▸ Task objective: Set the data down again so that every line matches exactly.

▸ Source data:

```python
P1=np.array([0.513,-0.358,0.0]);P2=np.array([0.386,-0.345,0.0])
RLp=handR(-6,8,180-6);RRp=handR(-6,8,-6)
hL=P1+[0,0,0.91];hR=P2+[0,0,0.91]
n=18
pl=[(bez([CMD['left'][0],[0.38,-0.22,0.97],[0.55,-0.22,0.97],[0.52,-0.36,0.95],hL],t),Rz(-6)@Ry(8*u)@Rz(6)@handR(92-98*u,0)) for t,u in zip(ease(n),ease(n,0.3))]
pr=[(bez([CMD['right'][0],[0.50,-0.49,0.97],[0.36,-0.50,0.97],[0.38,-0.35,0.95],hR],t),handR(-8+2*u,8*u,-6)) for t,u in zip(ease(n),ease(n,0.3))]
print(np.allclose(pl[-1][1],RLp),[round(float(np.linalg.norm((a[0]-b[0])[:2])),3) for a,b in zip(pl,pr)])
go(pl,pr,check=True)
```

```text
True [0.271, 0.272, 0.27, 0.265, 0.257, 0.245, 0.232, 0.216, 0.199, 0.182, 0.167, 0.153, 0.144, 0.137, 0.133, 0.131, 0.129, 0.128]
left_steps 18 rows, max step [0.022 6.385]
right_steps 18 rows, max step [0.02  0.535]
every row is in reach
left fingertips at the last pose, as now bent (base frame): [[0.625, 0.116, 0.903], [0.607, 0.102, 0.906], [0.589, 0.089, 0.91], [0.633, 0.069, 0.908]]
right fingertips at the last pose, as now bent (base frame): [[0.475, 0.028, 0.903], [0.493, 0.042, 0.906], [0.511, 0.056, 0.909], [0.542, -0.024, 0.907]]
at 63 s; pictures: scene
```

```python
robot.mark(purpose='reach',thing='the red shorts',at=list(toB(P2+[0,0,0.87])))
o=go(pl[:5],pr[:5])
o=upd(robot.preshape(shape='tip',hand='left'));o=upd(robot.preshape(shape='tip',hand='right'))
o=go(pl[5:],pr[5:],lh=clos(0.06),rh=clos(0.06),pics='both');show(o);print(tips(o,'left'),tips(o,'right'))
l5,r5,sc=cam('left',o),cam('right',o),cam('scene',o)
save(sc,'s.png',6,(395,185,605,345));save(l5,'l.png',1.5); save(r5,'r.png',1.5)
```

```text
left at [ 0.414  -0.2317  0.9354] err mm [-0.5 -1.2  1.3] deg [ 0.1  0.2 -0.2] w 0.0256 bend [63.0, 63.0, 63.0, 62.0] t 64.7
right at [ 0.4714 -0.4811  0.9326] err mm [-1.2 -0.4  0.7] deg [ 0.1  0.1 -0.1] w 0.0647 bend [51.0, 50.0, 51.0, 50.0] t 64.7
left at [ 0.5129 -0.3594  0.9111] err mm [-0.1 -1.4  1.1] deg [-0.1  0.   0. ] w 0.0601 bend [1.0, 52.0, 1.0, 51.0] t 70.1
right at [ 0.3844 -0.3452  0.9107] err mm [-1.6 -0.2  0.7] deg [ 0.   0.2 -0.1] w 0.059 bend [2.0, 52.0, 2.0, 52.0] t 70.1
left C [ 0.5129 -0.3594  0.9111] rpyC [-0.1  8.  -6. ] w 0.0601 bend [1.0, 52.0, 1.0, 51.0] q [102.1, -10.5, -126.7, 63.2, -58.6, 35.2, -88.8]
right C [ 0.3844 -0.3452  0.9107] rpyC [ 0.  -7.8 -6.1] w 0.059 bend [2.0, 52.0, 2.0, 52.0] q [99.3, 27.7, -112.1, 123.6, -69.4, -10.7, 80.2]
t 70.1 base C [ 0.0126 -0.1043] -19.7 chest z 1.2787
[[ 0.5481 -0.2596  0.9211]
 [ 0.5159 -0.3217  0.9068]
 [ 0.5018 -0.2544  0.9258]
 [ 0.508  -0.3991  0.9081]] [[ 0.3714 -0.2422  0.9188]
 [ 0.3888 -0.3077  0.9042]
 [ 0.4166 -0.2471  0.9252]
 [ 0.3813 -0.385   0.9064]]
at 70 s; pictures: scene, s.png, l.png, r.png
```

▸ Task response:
```python
P1=np.array([0.513,-0.358,0.0]);P2=np.array([0.386,-0.345,0.0])
RLp=handR(-6,8,180-6);RRp=handR(-6,8,-6)
hL=P1+[0,0,0.91];hR=P2+[0,0,0.91]
n=18
pl=[(bez([CMD['left'][0],[0.38,-0.22,0.97],[0.55,-0.22,0.97],[0.52,-0.36,0.95],hL],t),Rz(-6)@Ry(8*u)@Rz(6)@handR(92-98*u,0)) for t,u in zip(ease(n),ease(n,0.3))]
pr=[(bez([CMD['right'][0],[0.50,-0.49,0.97],[0.36,-0.50,0.97],[0.38,-0.35,0.95],hR],t),handR(-8+2*u,8*u,-6)) for t,u in zip(ease(n),ease(n,0.3))]
print(np.allclose(pl[-1][1],RLp),[round(float(np.linalg.norm((a[0]-b[0])[:2])),3) for a,b in zip(pl,pr)])
go(pl,pr,check=True)
```

```text
True [0.271, 0.272, 0.27, 0.265, 0.257, 0.245, 0.232, 0.216, 0.199, 0.182, 0.167, 0.153, 0.144, 0.137, 0.133, 0.131, 0.129, 0.128]
left_steps 18 rows, max step [0.022 6.385]
right_steps 18 rows, max step [0.02  0.535]
every row is in reach
left fingertips at the last pose, as now bent (base frame): [[0.625, 0.116, 0.903], [0.607, 0.102, 0.906], [0.589, 0.089, 0.91], [0.633, 0.069, 0.908]]
right fingertips at the last pose, as now bent (base frame): [[0.475, 0.028, 0.903], [0.493, 0.042, 0.906], [0.511, 0.056, 0.909], [0.542, -0.024, 0.907]]
at 63 s; pictures: scene
```

```python
robot.mark(purpose='reach',thing='the red shorts',at=list(toB(P2+[0,0,0.87])))
o=go(pl[:5],pr[:5])
o=upd(robot.preshape(shape='tip',hand='left'));o=upd(robot.preshape(shape='tip',hand='right'))
o=go(pl[5:],pr[5:],lh=clos(0.06),rh=clos(0.06),pics='both');show(o);print(tips(o,'left'),tips(o,'right'))
l5,r5,sc=cam('left',o),cam('right',o),cam('scene',o)
save(sc,'s.png',6,(395,185,605,345));save(l5,'l.png',1.5); save(r5,'r.png',1.5)
```

```text
left at [ 0.414  -0.2317  0.9354] err mm [-0.5 -1.2  1.3] deg [ 0.1  0.2 -0.2] w 0.0256 bend [63.0, 63.0, 63.0, 62.0] t 64.7
right at [ 0.4714 -0.4811  0.9326] err mm [-1.2 -0.4  0.7] deg [ 0.1  0.1 -0.1] w 0.0647 bend [51.0, 50.0, 51.0, 50.0] t 64.7
left at [ 0.5129 -0.3594  0.9111] err mm [-0.1 -1.4  1.1] deg [-0.1  0.   0. ] w 0.0601 bend [1.0, 52.0, 1.0, 51.0] t 70.1
right at [ 0.3844 -0.3452  0.9107] err mm [-1.6 -0.2  0.7] deg [ 0.   0.2 -0.1] w 0.059 bend [2.0, 52.0, 2.0, 52.0] t 70.1
left C [ 0.5129 -0.3594  0.9111] rpyC [-0.1  8.  -6. ] w 0.0601 bend [1.0, 52.0, 1.0, 51.0] q [102.1, -10.5, -126.7, 63.2, -58.6, 35.2, -88.8]
right C [ 0.3844 -0.3452  0.9107] rpyC [ 0.  -7.8 -6.1] w 0.059 bend [2.0, 52.0, 2.0, 52.0] q [99.3, 27.7, -112.1, 123.6, -69.4, -10.7, 80.2]
t 70.1 base C [ 0.0126 -0.1043] -19.7 chest z 1.2787
[[ 0.5481 -0.2596  0.9211]
 [ 0.5159 -0.3217  0.9068]
 [ 0.5018 -0.2544  0.9258]
 [ 0.508  -0.3991  0.9081]] [[ 0.3714 -0.2422  0.9188]
 [ 0.3888 -0.3077  0.9042]
 [ 0.4166 -0.2471  0.9252]
 [ 0.3813 -0.385   0.9064]]
at 70 s; pictures: scene, s.png, l.png, r.png
```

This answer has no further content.